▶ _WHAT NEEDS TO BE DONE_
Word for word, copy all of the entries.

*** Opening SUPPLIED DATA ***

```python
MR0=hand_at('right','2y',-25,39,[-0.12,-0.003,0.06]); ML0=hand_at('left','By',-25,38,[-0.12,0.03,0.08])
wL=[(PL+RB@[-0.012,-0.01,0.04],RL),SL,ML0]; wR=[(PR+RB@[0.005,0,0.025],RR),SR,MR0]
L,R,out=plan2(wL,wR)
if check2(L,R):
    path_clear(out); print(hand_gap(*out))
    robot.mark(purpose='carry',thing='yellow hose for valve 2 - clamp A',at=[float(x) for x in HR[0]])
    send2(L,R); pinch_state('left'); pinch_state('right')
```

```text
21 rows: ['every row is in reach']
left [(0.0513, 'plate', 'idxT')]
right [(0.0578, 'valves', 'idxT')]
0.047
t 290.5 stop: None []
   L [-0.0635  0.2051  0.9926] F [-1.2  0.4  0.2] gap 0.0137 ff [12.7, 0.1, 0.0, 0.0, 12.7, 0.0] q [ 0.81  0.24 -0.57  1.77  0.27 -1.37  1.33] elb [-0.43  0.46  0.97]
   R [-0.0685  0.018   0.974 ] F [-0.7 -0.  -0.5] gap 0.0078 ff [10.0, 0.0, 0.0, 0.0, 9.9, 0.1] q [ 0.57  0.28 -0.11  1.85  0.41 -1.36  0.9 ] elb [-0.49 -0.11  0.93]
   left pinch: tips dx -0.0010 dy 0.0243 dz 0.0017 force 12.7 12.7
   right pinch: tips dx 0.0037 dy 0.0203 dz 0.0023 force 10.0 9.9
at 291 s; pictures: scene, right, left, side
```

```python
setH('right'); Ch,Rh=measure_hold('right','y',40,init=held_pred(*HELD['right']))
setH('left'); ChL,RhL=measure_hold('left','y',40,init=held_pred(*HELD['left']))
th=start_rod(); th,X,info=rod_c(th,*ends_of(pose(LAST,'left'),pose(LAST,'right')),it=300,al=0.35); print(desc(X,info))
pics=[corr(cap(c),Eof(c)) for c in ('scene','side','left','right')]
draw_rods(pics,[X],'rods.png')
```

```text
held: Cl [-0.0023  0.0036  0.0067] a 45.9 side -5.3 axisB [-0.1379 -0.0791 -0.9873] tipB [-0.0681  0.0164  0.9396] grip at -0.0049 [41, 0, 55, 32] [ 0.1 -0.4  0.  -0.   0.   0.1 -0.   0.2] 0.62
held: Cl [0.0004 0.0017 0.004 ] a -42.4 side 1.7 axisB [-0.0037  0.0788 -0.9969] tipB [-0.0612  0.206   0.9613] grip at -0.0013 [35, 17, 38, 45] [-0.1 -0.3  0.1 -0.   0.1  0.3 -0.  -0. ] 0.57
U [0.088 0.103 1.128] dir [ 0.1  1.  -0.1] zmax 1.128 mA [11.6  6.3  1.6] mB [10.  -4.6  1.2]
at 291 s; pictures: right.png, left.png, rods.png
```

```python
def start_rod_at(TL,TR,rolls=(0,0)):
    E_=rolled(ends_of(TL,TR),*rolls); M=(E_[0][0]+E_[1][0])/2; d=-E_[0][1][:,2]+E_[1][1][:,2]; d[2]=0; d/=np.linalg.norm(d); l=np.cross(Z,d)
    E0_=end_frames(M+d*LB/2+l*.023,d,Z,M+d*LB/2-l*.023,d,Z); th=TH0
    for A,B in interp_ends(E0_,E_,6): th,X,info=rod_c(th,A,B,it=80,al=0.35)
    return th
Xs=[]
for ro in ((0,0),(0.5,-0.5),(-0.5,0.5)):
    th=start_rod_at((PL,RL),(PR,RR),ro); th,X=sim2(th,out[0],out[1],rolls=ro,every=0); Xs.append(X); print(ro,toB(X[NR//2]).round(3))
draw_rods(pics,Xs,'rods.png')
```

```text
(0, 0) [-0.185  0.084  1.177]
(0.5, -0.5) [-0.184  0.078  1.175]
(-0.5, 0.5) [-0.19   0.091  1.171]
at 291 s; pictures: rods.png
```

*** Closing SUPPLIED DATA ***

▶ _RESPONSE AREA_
```python
MR0=hand_at('right','2y',-25,39,[-0.12,-0.003,0.06]); ML0=hand_at('left','By',-25,38,[-0.12,0.03,0.08])
wL=[(PL+RB@[-0.012,-0.01,0.04],RL),SL,ML0]; wR=[(PR+RB@[0.005,0,0.025],RR),SR,MR0]
L,R,out=plan2(wL,wR)
if check2(L,R):
    path_clear(out); print(hand_gap(*out))
    robot.mark(purpose='carry',thing='yellow hose for valve 2 - clamp A',at=[float(x) for x in HR[0]])
    send2(L,R); pinch_state('left'); pinch_state('right')
```

```text
21 rows: ['every row is in reach']
left [(0.0513, 'plate', 'idxT')]
right [(0.0578, 'valves', 'idxT')]
0.047
t 290.5 stop: None []
   L [-0.0635  0.2051  0.9926] F [-1.2  0.4  0.2] gap 0.0137 ff [12.7, 0.1, 0.0, 0.0, 12.7, 0.0] q [ 0.81  0.24 -0.57  1.77  0.27 -1.37  1.33] elb [-0.43  0.46  0.97]
   R [-0.0685  0.018   0.974 ] F [-0.7 -0.  -0.5] gap 0.0078 ff [10.0, 0.0, 0.0, 0.0, 9.9, 0.1] q [ 0.57  0.28 -0.11  1.85  0.41 -1.36  0.9 ] elb [-0.49 -0.11  0.93]
   left pinch: tips dx -0.0010 dy 0.0243 dz 0.0017 force 12.7 12.7
   right pinch: tips dx 0.0037 dy 0.0203 dz 0.0023 force 10.0 9.9
at 291 s; pictures: scene, right, left, side
```

```python
setH('right'); Ch,Rh=measure_hold('right','y',40,init=held_pred(*HELD['right']))
setH('left'); ChL,RhL=measure_hold('left','y',40,init=held_pred(*HELD['left']))
th=start_rod(); th,X,info=rod_c(th,*ends_of(pose(LAST,'left'),pose(LAST,'right')),it=300,al=0.35); print(desc(X,info))
pics=[corr(cap(c),Eof(c)) for c in ('scene','side','left','right')]
draw_rods(pics,[X],'rods.png')
```

```text
held: Cl [-0.0023  0.0036  0.0067] a 45.9 side -5.3 axisB [-0.1379 -0.0791 -0.9873] tipB [-0.0681  0.0164  0.9396] grip at -0.0049 [41, 0, 55, 32] [ 0.1 -0.4  0.  -0.   0.   0.1 -0.   0.2] 0.62
held: Cl [0.0004 0.0017 0.004 ] a -42.4 side 1.7 axisB [-0.0037  0.0788 -0.9969] tipB [-0.0612  0.206   0.9613] grip at -0.0013 [35, 17, 38, 45] [-0.1 -0.3  0.1 -0.   0.1  0.3 -0.  -0. ] 0.57
U [0.088 0.103 1.128] dir [ 0.1  1.  -0.1] zmax 1.128 mA [11.6  6.3  1.6] mB [10.  -4.6  1.2]
at 291 s; pictures: right.png, left.png, rods.png
```

```python
def start_rod_at(TL,TR,rolls=(0,0)):
    E_=rolled(ends_of(TL,TR),*rolls); M=(E_[0][0]+E_[1][0])/2; d=-E_[0][1][:,2]+E_[1][1][:,2]; d[2]=0; d/=np.linalg.norm(d); l=np.cross(Z,d)
    E0_=end_frames(M+d*LB/2+l*.023,d,Z,M+d*LB/2-l*.023,d,Z); th=TH0
    for A,B in interp_ends(E0_,E_,6): th,X,info=rod_c(th,A,B,it=80,al=0.35)
    return th
Xs=[]
for ro in ((0,0),(0.5,-0.5),(-0.5,0.5)):
    th=start_rod_at((PL,RL),(PR,RR),ro); th,X=sim2(th,out[0],out[1],rolls=ro,every=0); Xs.append(X); print(ro,toB(X[NR//2]).round(3))
draw_rods(pics,Xs,'rods.png')
```

```text
(0, 0) [-0.185  0.084  1.177]
(0.5, -0.5) [-0.184  0.078  1.175]
(-0.5, 0.5) [-0.19   0.091  1.171]
at 291 s; pictures: rods.png
```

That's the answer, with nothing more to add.